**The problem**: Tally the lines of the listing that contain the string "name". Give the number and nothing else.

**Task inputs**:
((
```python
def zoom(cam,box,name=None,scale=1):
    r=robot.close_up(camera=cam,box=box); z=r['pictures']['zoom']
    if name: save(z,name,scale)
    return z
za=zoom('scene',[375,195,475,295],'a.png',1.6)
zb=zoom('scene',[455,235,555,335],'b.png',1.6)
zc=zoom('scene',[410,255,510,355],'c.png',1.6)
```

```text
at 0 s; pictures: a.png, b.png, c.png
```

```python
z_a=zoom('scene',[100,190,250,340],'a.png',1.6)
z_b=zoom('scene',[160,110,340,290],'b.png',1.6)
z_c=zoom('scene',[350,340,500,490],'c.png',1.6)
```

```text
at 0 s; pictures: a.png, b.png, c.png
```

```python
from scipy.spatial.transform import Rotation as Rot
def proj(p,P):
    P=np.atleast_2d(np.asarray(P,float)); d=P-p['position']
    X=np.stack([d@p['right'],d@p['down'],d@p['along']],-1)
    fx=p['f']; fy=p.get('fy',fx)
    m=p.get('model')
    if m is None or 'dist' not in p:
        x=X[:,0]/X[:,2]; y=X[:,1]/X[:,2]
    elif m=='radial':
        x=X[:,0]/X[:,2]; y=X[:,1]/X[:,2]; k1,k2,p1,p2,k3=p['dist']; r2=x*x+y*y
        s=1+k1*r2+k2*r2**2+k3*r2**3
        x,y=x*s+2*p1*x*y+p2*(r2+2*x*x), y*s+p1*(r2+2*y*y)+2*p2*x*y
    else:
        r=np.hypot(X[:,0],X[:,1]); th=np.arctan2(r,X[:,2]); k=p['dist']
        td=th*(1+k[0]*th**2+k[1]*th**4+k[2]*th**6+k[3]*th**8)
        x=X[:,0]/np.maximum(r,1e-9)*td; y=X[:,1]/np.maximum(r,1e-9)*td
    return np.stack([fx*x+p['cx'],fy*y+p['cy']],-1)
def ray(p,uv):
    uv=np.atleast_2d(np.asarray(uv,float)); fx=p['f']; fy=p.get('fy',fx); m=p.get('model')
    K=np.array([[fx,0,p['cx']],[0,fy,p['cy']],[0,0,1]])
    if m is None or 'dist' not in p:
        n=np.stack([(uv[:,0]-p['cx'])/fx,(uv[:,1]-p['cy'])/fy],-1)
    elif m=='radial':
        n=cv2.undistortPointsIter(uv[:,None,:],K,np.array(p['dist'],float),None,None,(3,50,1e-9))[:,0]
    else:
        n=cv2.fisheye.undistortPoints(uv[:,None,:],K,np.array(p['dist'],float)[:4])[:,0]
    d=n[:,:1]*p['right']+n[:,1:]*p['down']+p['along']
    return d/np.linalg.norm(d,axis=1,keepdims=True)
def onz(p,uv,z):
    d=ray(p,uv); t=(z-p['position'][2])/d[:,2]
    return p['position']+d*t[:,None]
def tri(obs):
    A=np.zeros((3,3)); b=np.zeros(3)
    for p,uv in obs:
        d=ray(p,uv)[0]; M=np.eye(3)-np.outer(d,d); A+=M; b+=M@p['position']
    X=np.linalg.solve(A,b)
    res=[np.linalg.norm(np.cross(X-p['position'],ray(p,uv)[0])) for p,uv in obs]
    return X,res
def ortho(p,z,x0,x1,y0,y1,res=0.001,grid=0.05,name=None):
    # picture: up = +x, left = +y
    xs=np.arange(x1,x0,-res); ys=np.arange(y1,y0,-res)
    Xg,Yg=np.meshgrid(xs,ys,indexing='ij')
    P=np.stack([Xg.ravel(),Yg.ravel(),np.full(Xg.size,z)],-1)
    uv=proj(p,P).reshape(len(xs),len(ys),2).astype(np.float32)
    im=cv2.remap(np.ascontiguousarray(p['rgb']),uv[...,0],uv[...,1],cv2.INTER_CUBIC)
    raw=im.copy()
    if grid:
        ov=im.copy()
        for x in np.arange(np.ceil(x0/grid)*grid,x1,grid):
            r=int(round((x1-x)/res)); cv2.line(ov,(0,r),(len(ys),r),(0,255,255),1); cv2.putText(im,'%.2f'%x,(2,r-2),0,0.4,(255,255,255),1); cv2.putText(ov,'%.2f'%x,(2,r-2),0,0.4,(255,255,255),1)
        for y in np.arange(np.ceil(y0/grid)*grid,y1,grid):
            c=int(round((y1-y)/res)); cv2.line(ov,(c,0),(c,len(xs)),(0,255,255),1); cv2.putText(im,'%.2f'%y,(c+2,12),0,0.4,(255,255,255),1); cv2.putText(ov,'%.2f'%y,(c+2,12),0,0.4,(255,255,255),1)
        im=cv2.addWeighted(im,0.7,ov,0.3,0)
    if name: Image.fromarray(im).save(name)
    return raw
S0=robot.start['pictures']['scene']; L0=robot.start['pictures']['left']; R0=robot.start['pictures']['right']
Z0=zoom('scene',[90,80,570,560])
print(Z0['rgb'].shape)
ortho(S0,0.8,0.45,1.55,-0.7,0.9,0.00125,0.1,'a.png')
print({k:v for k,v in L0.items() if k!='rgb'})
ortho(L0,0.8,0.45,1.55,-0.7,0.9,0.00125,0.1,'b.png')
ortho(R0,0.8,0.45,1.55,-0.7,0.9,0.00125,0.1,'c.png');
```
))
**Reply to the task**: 4